The level-up cards got the most polish. They now slide in from below with a cubic ease-out curve over 0.25 seconds, staggered 0.05 seconds apart so they feel like they are being dealt from a deck. Each card has a rarity badge in the top-right corner and a coloured outer glow matching its rarity tier. The game-over screen fades in over 0.8 seconds instead of slamming opaque.
None of these were hard to implement. They were each about 10-30 lines of code. But they transformed how the game feels, and that is the difference between a tech demo and something you want to keep playing.
The One That Drove Me Crazy
The Y-axis fix in v0.9.1.
NPC nameplates were not tracking correctly on the vertical axis. I had been ignoring it for days because it was “just a visual bug.” But every time I played, the name tags hovered slightly above or below where they should be, and it grated on a level I could not articulate.
Root cause: Macroquad’s Camera2D::from_display_rect uses Y-up world coordinates. My world-to-screen projection was not inverting Y. Fixing it was a single line in math_helpers.rs:
screen_y = screen_height - (world_y - camera_top_left_y) * scale_y;
One line. I had been looking at this problem for three days. My daughter can build a tower and knock it down in thirty seconds and learn more about structural physics than I learned in three days of debugging a Y-axis projection. Some days I think she is the smart one in this family.
What It Feels Like Now
Open the game. The start screen is storm-heavy — rain, lightning, the whole gothic atmosphere. Click Start Game. Leere appears in the dim light and starts talking. Their dialogue file is YAML; you could open it right now and change what they say.
After the intro, the garden opens up. Enemies start spawning from the edges. Your auto-attacks fire at the nearest target. XP gems drop and magnetise toward you. Level up — three cards slide in with rarity glows and badges. Pick one. The stats apply immediately. The run continues.
Your companions spread into formation around you. Eve casts prismatic chain at a distant enemy — the lightning forks through three targets. Helena pulses a heal aura. Siegfried drops a void well that pulls enemies inward while you pick them off. These are not scripted sequences. They are emergent from data files you can edit.
And every number — every cooldown, every damage value, every colour, every label, every spawn timing, every dialogue line — lives in a plain-text file under Assets/. You can change any of it without compiling anything.
That is the point. That is always the point.
What Is Next
The immediate roadmap (Priority 1 in TODO.md) is full-control modding:
- General Lua event hooks —
on_run_start,on_enemy_killed,on_player_hit,on_level_up_offer. One API for all events. - Shared effect model — upgrades, abilities, and Lua commands all use the same stat-effect schema.
- Mod pack layout —
Mods/<mod_id>/mod.tomlwith metadata, versioning, and namespaced content. - Scene TOML files — prop placement, garden beds, and fences extracted from hardcoded Rust into data.
- Audio persistence — save volume settings, lazy-load non-core SFX, dynamic music crossfade.
Beyond that: skill trees, legendary items, evolutions, full enemy roster, stages 2-6, endless mode, co-op.
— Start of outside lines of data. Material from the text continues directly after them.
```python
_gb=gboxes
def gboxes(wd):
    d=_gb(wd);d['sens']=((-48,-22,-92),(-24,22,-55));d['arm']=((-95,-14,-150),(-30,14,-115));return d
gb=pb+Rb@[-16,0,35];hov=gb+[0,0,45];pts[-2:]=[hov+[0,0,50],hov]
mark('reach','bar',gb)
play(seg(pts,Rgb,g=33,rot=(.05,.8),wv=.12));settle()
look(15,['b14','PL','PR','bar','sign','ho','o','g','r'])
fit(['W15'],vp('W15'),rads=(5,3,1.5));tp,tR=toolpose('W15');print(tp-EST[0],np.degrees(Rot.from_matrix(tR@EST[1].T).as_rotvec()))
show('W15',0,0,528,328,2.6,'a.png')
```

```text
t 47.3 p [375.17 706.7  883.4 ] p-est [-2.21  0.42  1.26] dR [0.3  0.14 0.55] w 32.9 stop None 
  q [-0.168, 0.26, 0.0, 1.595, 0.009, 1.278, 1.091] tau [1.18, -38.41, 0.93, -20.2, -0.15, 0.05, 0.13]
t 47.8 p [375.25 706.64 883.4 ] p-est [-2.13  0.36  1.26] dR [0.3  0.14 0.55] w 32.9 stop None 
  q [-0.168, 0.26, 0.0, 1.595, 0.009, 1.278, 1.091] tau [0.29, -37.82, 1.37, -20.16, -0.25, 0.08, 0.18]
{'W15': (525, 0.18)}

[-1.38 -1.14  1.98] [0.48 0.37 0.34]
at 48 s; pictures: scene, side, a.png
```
But the truth is, the thing I am most excited about is handing this to someone who has never written code and watching them change something anyway. The architecture exists to make that possible. The rest is content.
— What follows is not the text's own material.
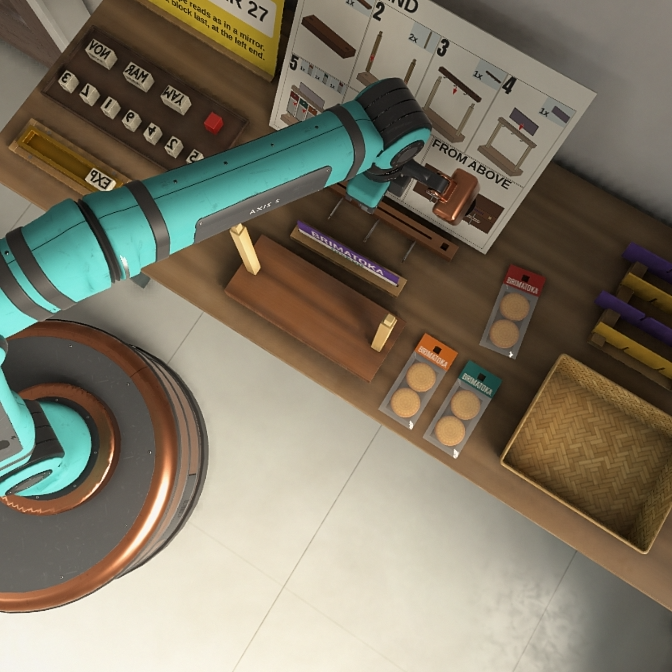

My daughter is asleep. The baby monitor is quiet. I have maybe an hour before she wakes up and the whole cycle starts again. That is enough time to fix one bug, ship one feature, or write one more loader function that lets someone change the game without fighting the compiler.
Eighty minutes well spent.
If you read this far: everything in Assets/ is yours. cargo run --bin mod_check will tell you if you broke something. Docs/MODDING.md will tell you how to fix it. The game is built to be taken apart.